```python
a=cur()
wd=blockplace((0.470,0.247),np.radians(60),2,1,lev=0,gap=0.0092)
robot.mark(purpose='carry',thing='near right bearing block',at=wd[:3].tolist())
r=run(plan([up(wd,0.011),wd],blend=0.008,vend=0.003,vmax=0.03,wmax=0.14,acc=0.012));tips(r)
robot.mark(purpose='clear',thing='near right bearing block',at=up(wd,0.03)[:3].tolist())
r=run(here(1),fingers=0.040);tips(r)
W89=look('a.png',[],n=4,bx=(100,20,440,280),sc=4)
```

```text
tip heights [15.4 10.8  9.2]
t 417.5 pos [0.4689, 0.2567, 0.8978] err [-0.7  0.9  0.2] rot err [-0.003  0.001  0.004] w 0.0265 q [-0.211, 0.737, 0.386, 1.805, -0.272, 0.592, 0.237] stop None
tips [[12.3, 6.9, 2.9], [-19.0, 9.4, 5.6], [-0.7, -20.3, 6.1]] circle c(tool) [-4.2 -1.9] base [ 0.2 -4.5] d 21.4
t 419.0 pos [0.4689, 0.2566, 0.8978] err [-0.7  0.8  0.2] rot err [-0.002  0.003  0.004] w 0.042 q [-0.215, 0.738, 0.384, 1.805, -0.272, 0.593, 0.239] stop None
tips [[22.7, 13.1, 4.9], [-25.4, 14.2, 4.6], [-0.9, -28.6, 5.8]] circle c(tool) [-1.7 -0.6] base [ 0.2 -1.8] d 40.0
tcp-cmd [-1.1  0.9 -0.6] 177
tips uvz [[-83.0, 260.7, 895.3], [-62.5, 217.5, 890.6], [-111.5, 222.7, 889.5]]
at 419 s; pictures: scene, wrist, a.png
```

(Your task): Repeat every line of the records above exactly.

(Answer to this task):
```python
a=cur()
wd=blockplace((0.470,0.247),np.radians(60),2,1,lev=0,gap=0.0092)
robot.mark(purpose='carry',thing='near right bearing block',at=wd[:3].tolist())
r=run(plan([up(wd,0.011),wd],blend=0.008,vend=0.003,vmax=0.03,wmax=0.14,acc=0.012));tips(r)
robot.mark(purpose='clear',thing='near right bearing block',at=up(wd,0.03)[:3].tolist())
r=run(here(1),fingers=0.040);tips(r)
W89=look('a.png',[],n=4,bx=(100,20,440,280),sc=4)
```

```text
tip heights [15.4 10.8  9.2]
t 417.5 pos [0.4689, 0.2567, 0.8978] err [-0.7  0.9  0.2] rot err [-0.003  0.001  0.004] w 0.0265 q [-0.211, 0.737, 0.386, 1.805, -0.272, 0.592, 0.237] stop None
tips [[12.3, 6.9, 2.9], [-19.0, 9.4, 5.6], [-0.7, -20.3, 6.1]] circle c(tool) [-4.2 -1.9] base [ 0.2 -4.5] d 21.4
t 419.0 pos [0.4689, 0.2566, 0.8978] err [-0.7  0.8  0.2] rot err [-0.002  0.003  0.004] w 0.042 q [-0.215, 0.738, 0.384, 1.805, -0.272, 0.593, 0.239] stop None
tips [[22.7, 13.1, 4.9], [-25.4, 14.2, 4.6], [-0.9, -28.6, 5.8]] circle c(tool) [-1.7 -0.6] base [ 0.2 -1.8] d 40.0
tcp-cmd [-1.1  0.9 -0.6] 177
tips uvz [[-83.0, 260.7, 895.3], [-62.5, 217.5, 890.6], [-111.5, 222.7, 889.5]]
at 419 s; pictures: scene, wrist, a.png
```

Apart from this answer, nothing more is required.